Yasuda Mako, Tanaka Yuki, Kume Shinji, Morita Yoshikata, Chin-Kanasaki Masami, Araki Hisazumi, Isshiki Keiji, Araki Shin-ichi, Koya Daisuke, Haneda Masakazu, Kashiwagi Atsunori, Maegawa Hiroshi, Uzu Takashi
Department of Medicine, Shiga University of Medical Science, Otsu, Shiga, Japan.
Department of Medicine, Shiga University of Medical Science, Otsu, Shiga, Japan.
Biochim Biophys Acta. 2014 Jul;1842(7):1097-108. doi: 10.1016/j.bbadis.2014.04.001. Epub 2014 Apr 13.
Podocyte apoptosis is a potent mechanism of proteinuria in diabetic nephropathy.

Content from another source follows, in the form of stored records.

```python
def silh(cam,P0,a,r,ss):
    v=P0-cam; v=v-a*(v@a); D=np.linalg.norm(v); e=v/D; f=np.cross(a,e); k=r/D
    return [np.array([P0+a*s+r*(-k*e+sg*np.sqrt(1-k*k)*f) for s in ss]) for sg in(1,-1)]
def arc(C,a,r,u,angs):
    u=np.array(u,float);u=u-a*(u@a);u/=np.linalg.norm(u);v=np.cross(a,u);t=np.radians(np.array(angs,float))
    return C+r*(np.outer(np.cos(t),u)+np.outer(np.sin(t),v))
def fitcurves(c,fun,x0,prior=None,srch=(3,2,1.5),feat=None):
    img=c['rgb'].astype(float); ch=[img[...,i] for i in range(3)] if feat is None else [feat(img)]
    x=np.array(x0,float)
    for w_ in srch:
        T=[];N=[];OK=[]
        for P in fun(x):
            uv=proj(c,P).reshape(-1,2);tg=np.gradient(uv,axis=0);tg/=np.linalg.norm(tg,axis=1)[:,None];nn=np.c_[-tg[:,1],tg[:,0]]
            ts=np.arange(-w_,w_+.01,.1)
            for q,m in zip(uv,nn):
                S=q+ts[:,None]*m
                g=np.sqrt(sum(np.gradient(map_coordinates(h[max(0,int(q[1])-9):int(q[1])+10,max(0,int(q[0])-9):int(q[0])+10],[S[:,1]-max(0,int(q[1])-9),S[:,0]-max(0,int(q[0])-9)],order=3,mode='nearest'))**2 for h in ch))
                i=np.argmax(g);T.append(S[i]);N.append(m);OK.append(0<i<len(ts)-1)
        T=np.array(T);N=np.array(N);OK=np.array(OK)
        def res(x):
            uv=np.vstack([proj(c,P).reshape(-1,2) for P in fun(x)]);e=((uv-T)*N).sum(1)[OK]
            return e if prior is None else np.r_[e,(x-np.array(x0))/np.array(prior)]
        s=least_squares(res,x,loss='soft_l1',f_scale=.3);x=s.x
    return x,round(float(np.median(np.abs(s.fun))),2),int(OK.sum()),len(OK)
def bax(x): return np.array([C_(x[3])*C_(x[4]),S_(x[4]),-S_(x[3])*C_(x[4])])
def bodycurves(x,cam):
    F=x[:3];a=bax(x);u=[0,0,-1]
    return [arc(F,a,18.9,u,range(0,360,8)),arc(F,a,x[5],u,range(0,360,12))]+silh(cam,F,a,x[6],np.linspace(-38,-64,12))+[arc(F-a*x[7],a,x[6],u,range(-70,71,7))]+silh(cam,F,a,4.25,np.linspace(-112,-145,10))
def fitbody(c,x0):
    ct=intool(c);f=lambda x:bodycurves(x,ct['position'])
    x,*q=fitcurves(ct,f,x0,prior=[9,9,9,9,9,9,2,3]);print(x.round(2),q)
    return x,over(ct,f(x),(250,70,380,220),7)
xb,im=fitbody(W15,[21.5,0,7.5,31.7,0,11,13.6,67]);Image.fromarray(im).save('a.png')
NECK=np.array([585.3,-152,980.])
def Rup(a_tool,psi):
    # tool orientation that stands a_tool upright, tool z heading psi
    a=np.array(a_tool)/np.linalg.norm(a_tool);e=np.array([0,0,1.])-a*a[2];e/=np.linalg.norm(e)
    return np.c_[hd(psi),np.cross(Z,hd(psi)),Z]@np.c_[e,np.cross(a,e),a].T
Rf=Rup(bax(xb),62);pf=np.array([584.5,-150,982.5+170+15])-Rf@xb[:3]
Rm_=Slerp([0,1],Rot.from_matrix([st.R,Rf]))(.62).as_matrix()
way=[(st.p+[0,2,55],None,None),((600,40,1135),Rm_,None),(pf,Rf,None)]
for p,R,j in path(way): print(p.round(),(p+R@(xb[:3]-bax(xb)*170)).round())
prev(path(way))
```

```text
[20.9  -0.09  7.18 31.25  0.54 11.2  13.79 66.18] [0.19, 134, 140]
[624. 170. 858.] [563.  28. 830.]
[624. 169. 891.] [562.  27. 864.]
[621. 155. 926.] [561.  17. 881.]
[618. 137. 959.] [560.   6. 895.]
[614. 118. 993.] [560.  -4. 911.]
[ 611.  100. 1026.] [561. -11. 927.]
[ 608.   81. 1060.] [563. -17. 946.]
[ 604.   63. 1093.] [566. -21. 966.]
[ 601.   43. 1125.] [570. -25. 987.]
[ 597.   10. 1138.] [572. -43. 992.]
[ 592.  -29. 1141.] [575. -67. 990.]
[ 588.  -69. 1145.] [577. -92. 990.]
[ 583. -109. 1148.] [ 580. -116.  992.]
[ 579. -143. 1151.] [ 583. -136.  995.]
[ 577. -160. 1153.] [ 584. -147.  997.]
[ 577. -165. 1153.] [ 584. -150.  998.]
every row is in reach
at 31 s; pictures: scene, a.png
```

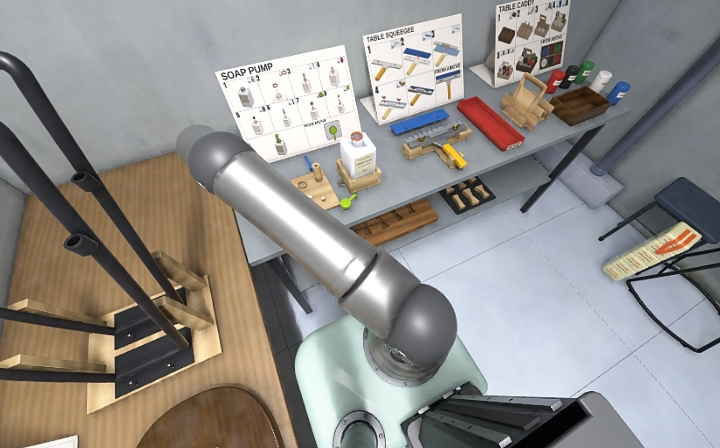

More detailed mechanistic insight into podocyte apoptosis is needed to better understand the pathogenesis of diabetic nephropathy. An elevated level of serum free fatty acid (FFA), as well as hyperglycemia, is a clinical characteristic in diabetes, although its causal role in podocyte apoptosis remains unclear. This study examined the effect of three types of FFAs, saturated, monounsaturated and polyunsaturated FFAs, on podocyte apoptosis. Palmitate, a saturated FFA, induced endoplasmic reticulum (ER) stress-dependent apoptosis in podocytes. Oleate, a monounsaturated FFA, and eicosapentaenoic acid (EPA), an ω-3 polyunsaturated FFA did not induce apoptosis; rather, they antagonized palmitate-induced apoptosis. Palmitate activated mammalian target of rapamycin (mTOR) complex 1 (mTORC1), a nutrient-sensing kinase regulating a wide range of cell biology. Furthermore, inhibition of mTORC1 activity by rapamycin or siRNA for Raptor, a component of mTORC1, ameliorated palmitate-induced ER stress and apoptosis in podocytes. Activity of mTORC1 is regulated by upstream kinases and Rag/Ragulator-dependent recruitment of mTOR onto lysosomal membranes. Palmitate activated mTORC1 by enhancing recruitment of mTOR onto lysosomal membranes, which was inhibited by co-incubation with oleate or EPA. Inhibition of mTOR translocation onto lysosomes by transfection with dominant-negative forms of Rag ameliorated palmitate-induced apoptosis. This study suggests that saturated and unsaturated FFAs have opposite effects on podocyte apoptosis by regulating mTORC1 activity via its translocation onto lysosomal membranes, and the results provide a better understanding of the pathogenesis in diabetic nephropathy and a novel role of mTORC1 in cell apoptosis.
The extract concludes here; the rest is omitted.